I00-1 -1:-1:-1.794433 20680 utilities.cc:557]     * 16 Equal
I00-1 -1:-1:-1.049072 20680 utilities.cc:557]     * 9 VarBoundWatcher
I00-1 -1:-1:-1.302734 20680 utilities.cc:557]     * 9 VarValueWatcher
I00-1 -1:-1:-1.554931 20680 utilities.cc:559]   - 36 integer variables.
I00-1 -1:-1:-1.807128 20680 utilities.cc:560]   - 16 integer expressions.
I00-1 -1:-1:-1.059082 20680 utilities.cc:562]     * 16 Max
I00-1 -1:-1:-1.311523 20680 utilities.cc:564]   - 9 expressions casted into variables.
I00-1 -1:-1:-1.636962 20680 utilities.cc:565]   - 0 interval variables.
I00-1 -1:-1:-1.978027 20680 utilities.cc:566]   - 0 sequence variables.
I00-1 -1:-1:-1.283935 20680 utilities.cc:567]   - 0 model extensions.

Solution 1:
Var000 = 0
Var001 = 0
Var002 = 0
Var003 = 0
Var004 = 0
Var005 = 0
Var006 = 0
Var007 = 0
Var008 = 0

Solution 2:
Var000 = 1
Var001 = 1
Var002 = 1
Var003 = 1
Var004 = 1
Var005 = 1
Var006 = 1
Var007 = 1
Var008 = 1

Limit reached: True

Solver:Solver(name = "Test", state = NO_MORE_SOLUTIONS, branches = 19916861, fails = 9958431, decisions = 9958431, delayed demon runs = 0, var demon runs = 25452882, normal demon runs = 17714434, Run time = 54222 ms)
State: 4
Number of solutions: 2
WallTime: 54224 ms
Failures: 9958431
Branches: 19916861
Memory: 41754624
Press any key to continue...

What did you expect to see In the last section, instead of running to 54222 ms, the solver should have stopped searching when 1000 ms was reached and report NO_MORE_SOLUTIONS:

What did you see instead?
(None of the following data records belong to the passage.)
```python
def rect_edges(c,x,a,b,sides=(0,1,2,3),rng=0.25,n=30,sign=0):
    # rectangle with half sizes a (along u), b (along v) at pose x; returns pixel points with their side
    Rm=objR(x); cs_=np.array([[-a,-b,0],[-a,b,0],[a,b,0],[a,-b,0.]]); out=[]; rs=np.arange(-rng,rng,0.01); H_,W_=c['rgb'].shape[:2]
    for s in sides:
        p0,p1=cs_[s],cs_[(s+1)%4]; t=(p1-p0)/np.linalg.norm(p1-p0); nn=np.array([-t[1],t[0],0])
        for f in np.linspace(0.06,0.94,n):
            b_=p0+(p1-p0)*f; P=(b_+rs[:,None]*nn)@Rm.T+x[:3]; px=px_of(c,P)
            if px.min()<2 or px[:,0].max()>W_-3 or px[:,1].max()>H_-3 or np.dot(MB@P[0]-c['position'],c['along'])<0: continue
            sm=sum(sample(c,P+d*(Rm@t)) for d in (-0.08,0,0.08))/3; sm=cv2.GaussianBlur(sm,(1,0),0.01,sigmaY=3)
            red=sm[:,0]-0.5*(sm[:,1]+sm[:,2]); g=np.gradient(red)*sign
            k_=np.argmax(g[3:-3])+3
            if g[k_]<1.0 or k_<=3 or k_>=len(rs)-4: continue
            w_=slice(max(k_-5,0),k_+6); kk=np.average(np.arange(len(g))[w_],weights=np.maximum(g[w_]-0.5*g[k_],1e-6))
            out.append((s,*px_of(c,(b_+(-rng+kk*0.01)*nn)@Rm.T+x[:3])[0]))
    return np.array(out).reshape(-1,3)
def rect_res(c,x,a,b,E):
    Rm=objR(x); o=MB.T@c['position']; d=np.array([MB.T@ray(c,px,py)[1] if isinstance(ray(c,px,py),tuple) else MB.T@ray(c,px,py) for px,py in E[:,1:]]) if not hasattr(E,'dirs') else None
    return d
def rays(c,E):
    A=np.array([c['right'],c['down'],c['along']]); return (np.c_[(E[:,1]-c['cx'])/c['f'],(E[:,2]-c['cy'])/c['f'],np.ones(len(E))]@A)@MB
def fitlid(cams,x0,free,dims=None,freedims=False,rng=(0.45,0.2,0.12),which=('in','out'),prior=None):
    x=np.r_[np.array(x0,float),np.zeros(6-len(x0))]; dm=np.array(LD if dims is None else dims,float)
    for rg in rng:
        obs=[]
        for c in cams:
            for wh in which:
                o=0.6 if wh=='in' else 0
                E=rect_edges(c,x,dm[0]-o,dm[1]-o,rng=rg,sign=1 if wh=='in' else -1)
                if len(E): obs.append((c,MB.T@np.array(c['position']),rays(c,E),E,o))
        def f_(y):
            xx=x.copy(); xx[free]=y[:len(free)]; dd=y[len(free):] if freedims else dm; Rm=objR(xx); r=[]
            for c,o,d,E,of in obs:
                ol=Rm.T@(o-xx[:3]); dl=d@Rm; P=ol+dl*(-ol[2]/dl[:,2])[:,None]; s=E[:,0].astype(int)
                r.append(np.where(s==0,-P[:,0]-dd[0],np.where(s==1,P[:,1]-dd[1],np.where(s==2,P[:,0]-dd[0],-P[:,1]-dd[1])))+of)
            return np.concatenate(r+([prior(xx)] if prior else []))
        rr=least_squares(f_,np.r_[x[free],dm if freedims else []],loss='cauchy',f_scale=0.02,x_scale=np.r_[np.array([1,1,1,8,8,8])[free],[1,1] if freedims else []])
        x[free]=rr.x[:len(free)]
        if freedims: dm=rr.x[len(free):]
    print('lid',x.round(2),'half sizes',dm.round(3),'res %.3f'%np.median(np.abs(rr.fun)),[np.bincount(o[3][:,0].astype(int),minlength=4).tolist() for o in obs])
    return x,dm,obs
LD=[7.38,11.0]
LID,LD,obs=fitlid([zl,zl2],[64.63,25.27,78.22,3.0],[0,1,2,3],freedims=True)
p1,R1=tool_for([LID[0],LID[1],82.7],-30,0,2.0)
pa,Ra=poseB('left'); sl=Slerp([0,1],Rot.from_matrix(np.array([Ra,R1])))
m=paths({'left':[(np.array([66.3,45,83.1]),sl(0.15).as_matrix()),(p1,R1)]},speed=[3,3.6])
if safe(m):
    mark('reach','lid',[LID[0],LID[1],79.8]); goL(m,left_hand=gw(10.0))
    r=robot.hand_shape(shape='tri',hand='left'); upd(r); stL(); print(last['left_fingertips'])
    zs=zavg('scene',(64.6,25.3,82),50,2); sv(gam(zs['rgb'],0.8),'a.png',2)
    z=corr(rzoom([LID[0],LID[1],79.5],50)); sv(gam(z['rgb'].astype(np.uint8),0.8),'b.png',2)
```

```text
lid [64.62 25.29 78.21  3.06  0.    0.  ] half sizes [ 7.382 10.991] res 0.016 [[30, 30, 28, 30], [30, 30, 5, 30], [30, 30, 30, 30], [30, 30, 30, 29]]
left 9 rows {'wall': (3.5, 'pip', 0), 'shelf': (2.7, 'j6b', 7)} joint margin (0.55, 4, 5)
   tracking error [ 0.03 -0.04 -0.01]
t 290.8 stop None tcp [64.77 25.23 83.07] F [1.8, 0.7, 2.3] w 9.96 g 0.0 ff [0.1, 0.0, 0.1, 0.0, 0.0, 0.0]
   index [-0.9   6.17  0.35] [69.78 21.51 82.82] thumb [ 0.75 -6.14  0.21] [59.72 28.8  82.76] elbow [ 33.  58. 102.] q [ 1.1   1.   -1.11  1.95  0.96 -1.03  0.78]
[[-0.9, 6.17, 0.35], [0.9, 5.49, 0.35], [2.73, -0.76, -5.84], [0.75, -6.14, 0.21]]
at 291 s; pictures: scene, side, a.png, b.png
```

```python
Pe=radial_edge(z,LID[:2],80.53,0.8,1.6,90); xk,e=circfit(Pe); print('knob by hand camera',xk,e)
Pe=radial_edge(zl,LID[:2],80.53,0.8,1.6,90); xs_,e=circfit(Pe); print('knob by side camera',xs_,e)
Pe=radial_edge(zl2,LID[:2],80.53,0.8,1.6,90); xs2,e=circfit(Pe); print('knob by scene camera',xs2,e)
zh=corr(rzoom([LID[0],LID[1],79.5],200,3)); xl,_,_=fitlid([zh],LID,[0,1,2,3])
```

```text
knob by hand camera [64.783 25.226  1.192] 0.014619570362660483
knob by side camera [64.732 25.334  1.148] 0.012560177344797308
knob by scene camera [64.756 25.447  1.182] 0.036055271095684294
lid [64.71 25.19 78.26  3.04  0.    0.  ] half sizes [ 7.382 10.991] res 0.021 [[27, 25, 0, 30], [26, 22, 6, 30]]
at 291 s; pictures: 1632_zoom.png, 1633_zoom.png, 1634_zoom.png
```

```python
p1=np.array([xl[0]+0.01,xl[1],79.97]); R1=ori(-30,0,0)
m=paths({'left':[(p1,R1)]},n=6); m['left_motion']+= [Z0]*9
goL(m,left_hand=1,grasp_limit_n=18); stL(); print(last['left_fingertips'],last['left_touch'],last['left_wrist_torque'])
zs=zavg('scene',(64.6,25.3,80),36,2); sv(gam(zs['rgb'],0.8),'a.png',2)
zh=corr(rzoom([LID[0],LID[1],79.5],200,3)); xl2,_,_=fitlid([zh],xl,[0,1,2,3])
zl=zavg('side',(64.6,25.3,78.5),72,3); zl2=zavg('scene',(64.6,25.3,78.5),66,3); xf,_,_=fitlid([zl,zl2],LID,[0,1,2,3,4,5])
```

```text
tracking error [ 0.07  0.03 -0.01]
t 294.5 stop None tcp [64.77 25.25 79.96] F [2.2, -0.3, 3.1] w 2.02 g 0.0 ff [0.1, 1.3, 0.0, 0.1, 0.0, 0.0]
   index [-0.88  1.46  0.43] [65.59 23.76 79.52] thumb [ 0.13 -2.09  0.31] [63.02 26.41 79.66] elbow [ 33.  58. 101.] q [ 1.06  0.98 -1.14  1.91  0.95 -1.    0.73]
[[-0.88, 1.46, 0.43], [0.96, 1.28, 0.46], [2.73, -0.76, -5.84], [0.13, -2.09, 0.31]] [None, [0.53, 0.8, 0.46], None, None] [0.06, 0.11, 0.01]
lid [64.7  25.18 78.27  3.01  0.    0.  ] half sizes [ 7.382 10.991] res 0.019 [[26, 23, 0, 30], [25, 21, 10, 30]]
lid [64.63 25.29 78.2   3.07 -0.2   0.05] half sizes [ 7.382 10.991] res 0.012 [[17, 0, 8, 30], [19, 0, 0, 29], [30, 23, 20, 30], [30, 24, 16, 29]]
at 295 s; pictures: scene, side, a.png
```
The solver kept searching until the entire search tree was visited and required 54222 s.

Make sure you include information that can help us debug (full error message, model Proto).

Anything else we should know about your project / environment

[ChristopherHamkins]

If I explicitly also add the limits to the single solution decision builder in method makePermutationDecisionBuilder(Solver solver) like this:

            SearchLimit limits = solver.MakeLimit(timeLimit_ms, long.MaxValue, long.MaxValue, long.MaxValue, true, true);
            DecisionBuilder singleSolutionDecisionBuilder = solver.MakeSolveOnce(restDecisionBuilder, limits);

The time limit is respected.

[ChristopherHamkins]

Reusing the same limits object in

DecisionBuilder singleSolutionDecisionBuilder = solver.MakeSolveOnce(restDecisionBuilder, limits);

and in

solver.NewSearch(decisionBuilder, limits);

also leads to the time limit not being respected.